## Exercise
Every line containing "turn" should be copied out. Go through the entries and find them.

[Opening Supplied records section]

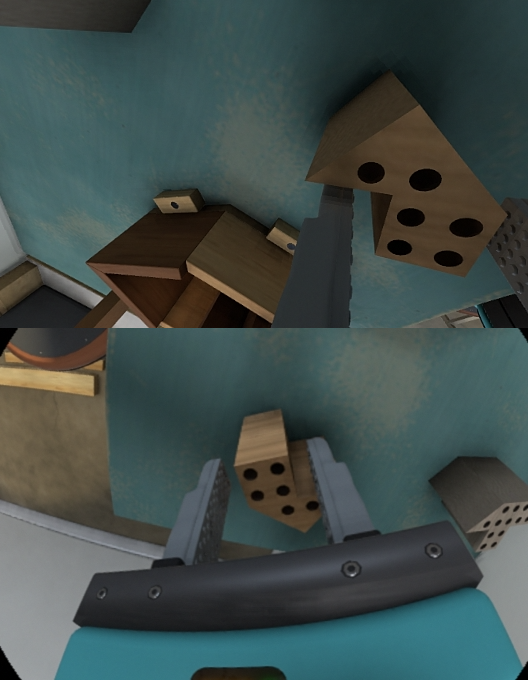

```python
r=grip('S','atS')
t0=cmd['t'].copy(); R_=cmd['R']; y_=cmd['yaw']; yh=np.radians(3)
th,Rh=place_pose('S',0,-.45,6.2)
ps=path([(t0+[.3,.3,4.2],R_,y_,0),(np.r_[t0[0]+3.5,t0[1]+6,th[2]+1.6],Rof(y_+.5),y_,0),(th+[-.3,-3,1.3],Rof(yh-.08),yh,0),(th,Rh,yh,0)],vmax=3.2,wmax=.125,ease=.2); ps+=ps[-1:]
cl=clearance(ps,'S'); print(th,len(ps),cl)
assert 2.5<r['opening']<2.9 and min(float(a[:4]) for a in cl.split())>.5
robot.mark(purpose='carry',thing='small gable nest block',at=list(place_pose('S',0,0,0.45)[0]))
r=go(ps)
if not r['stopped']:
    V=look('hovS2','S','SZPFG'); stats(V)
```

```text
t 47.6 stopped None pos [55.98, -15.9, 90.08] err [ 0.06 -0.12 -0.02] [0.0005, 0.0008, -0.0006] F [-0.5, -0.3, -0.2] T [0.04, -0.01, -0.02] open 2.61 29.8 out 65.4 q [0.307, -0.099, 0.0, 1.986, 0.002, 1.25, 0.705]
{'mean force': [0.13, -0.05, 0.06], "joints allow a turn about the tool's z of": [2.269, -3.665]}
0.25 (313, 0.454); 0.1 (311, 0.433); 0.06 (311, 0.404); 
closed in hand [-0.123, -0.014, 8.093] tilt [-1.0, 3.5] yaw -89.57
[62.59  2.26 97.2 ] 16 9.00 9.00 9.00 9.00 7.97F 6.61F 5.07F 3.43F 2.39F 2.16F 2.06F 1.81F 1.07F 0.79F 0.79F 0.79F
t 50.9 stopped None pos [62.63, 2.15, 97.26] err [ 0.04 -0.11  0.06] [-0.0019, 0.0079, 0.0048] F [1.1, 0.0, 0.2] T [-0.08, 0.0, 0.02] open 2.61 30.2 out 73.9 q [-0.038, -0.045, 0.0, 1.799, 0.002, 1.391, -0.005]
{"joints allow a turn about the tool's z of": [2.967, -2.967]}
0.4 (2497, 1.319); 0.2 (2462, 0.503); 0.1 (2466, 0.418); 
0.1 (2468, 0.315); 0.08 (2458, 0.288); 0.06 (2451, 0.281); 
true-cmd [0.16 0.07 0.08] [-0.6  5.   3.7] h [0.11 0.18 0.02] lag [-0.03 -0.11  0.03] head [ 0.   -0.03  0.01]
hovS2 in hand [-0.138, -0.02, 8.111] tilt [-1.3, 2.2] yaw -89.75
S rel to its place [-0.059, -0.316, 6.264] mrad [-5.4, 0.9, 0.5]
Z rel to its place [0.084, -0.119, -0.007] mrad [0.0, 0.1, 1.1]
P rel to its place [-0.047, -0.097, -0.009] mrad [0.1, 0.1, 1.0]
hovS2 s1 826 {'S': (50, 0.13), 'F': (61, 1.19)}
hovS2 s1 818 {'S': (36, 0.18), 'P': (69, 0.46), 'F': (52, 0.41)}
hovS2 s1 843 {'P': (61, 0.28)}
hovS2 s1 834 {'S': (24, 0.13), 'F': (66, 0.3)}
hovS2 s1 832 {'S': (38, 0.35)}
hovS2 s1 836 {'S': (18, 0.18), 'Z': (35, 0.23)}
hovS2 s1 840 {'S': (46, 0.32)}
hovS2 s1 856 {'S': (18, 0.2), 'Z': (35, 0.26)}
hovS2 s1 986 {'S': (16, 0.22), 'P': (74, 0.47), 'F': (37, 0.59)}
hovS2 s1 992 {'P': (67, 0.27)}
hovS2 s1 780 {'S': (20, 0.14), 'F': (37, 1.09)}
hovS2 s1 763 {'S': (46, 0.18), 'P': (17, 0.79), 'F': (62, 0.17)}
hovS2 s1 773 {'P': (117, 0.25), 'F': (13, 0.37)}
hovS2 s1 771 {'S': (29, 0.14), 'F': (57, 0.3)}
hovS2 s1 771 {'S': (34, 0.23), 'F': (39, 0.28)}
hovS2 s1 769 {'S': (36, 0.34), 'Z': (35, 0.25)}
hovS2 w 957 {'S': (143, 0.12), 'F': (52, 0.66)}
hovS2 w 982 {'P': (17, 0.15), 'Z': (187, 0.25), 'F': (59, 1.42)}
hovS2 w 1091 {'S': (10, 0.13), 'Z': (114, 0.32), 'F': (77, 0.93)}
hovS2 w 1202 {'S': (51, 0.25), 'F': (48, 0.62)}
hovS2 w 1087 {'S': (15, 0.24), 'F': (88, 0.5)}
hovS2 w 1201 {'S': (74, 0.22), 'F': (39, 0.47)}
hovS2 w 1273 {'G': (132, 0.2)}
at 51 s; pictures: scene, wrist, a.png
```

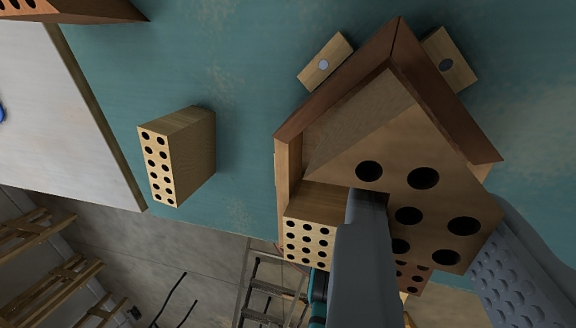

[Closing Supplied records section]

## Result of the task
{'mean force': [0.13, -0.05, 0.06], "joints allow a turn about the tool's z of": [2.269, -3.665]}
{"joints allow a turn about the tool's z of": [2.967, -2.967]}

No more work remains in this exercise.